Safety measures that should be inmediately instituted are as follows:

o Mercury and mercuric chloride should be stored in airtight metal containers.
  An easy solution is to store the plastic bottles of elemental mercury
and the preservative tablet packets in army surplus ammunition cans.
When used for storage these cans, which have airtight, rubber-gasketed lids,
should only be opened out of doors or in a fume hood.  Cans should be
labeled with an appropriate hazard warning.

o No manometers should be transported with mercury in them.

o Broken thermometers and waste mercury should also be stored in an airtight
metal container.  When necessary, the container can be shipped to the
nearest Central Laboratory for mercury recovery.  The disposal container
should also be labeled with an appropriate hazard warning.

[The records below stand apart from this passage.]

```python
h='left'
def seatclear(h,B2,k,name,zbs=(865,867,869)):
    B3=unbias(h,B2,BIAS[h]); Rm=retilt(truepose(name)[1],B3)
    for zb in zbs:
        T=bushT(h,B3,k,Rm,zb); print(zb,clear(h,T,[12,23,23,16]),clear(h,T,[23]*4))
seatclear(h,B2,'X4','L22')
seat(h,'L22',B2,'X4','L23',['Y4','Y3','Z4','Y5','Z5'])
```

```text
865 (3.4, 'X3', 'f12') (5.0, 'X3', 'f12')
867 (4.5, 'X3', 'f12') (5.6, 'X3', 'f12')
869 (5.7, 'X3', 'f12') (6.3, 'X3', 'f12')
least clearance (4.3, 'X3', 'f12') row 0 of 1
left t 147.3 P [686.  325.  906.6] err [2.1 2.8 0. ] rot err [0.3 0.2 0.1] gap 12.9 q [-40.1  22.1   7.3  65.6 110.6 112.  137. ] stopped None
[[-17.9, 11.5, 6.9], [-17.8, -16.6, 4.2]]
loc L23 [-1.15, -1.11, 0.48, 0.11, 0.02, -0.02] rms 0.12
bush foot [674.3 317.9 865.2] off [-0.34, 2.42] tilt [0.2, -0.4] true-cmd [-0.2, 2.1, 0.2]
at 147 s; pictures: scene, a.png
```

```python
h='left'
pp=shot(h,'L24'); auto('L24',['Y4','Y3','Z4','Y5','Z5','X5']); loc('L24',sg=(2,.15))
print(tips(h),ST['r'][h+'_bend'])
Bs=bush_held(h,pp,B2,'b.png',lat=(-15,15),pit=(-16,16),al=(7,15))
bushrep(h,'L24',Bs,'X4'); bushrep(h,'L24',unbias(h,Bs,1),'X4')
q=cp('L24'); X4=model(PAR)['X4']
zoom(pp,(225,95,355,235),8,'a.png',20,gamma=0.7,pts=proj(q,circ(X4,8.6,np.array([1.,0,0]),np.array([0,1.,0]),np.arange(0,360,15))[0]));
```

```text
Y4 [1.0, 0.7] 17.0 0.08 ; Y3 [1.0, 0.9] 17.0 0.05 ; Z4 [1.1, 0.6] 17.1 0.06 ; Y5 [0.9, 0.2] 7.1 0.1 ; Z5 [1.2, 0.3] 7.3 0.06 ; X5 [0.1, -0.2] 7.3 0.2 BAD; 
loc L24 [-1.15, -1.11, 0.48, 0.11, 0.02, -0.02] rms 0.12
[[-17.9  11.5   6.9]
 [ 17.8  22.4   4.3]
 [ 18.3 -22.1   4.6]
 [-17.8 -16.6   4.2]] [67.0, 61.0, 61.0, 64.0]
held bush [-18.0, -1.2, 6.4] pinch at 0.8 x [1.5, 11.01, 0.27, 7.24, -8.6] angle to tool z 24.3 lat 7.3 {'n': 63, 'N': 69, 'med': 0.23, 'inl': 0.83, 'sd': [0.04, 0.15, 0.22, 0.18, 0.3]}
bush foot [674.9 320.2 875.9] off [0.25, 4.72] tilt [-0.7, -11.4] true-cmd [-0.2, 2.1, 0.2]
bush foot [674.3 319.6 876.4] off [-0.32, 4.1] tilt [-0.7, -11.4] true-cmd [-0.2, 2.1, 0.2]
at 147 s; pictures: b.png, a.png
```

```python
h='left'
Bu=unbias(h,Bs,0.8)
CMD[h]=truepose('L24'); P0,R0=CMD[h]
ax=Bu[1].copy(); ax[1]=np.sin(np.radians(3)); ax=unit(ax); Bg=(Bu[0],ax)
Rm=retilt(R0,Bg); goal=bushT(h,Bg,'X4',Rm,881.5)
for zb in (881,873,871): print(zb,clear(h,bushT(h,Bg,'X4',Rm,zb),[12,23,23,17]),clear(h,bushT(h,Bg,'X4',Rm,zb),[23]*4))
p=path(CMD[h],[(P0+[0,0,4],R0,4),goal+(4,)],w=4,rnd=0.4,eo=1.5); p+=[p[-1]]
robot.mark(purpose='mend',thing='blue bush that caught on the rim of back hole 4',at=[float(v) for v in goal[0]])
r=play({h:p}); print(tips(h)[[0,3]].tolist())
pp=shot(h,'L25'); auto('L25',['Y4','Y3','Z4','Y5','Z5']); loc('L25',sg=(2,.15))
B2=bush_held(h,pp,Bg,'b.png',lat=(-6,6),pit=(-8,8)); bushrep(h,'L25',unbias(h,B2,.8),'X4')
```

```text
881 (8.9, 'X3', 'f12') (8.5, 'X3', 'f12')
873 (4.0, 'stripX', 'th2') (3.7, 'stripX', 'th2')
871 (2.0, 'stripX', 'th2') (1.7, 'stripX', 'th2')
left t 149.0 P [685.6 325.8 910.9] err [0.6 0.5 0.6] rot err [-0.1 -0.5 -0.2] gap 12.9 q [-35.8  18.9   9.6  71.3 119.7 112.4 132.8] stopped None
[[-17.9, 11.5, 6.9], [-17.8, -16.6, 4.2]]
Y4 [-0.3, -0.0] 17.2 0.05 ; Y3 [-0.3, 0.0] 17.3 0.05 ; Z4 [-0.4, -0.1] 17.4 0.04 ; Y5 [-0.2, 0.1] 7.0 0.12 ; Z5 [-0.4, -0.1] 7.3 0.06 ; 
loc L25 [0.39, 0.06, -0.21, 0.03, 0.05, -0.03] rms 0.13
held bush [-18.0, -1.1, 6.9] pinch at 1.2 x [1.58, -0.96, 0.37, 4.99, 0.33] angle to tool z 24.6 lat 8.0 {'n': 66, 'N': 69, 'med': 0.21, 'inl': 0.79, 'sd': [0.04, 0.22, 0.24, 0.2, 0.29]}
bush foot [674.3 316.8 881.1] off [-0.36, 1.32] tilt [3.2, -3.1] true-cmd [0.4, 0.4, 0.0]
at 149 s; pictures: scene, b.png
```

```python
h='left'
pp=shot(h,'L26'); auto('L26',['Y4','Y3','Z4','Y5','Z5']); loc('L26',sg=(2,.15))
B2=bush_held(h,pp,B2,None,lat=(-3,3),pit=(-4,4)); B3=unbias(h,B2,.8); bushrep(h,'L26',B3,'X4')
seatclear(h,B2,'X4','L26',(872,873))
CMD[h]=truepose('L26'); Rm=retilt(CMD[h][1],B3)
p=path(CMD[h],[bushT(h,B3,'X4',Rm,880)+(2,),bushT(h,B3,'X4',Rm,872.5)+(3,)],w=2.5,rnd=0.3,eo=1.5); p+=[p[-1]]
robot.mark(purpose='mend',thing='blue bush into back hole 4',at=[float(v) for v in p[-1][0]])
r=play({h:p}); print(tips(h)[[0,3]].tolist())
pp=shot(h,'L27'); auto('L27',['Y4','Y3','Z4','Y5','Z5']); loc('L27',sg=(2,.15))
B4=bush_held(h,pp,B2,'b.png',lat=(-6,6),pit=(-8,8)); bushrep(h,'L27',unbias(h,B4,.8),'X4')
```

o Before entering a gage house that is known or suspected to have been con-
taminated by mercury, field personnel should fan the door back and forth for
a minute or two to exchange the stagnant air with fresh air.  The time spent
in the ventilated gage house should result in negligible exposure because
the vapor concentration increases slowly.

o Special care should be taken to prevent contamination of vehicles.  They
are the most likely places for near-saturation conditions to exist.  Fanning
of doors or opening windows for the first few minutes after re-entering a
contaminated vehicle that has been parked in the sun should quickly remove
vapor-laden air.  Open windows, or operation of air conditioners or heaters
should keep air exchange at a maximum once the vehicle is underway.  The air
conditioner and heater should be operated in the "outside air" mode as
opposed to the "recirculate" mode.

o No special safety precautions are necessary for water samples that have
been preserved with tablets containing mercuric chloride beyond the normal
mercury recovery and disposal procedures presently being performed at the
Central Laboratories.

Please observe the above safety measures.


                                    Thomas A. Buchanan
                                    Assistant Chief Hydrologist
                                      for Operations
Distribution: A, B, S, FO, PO

Key Words:  Potential Hazards, Elemental Mercury, Mercury Salts, Mercury

"This memorandum does not supersede any existing memorandum."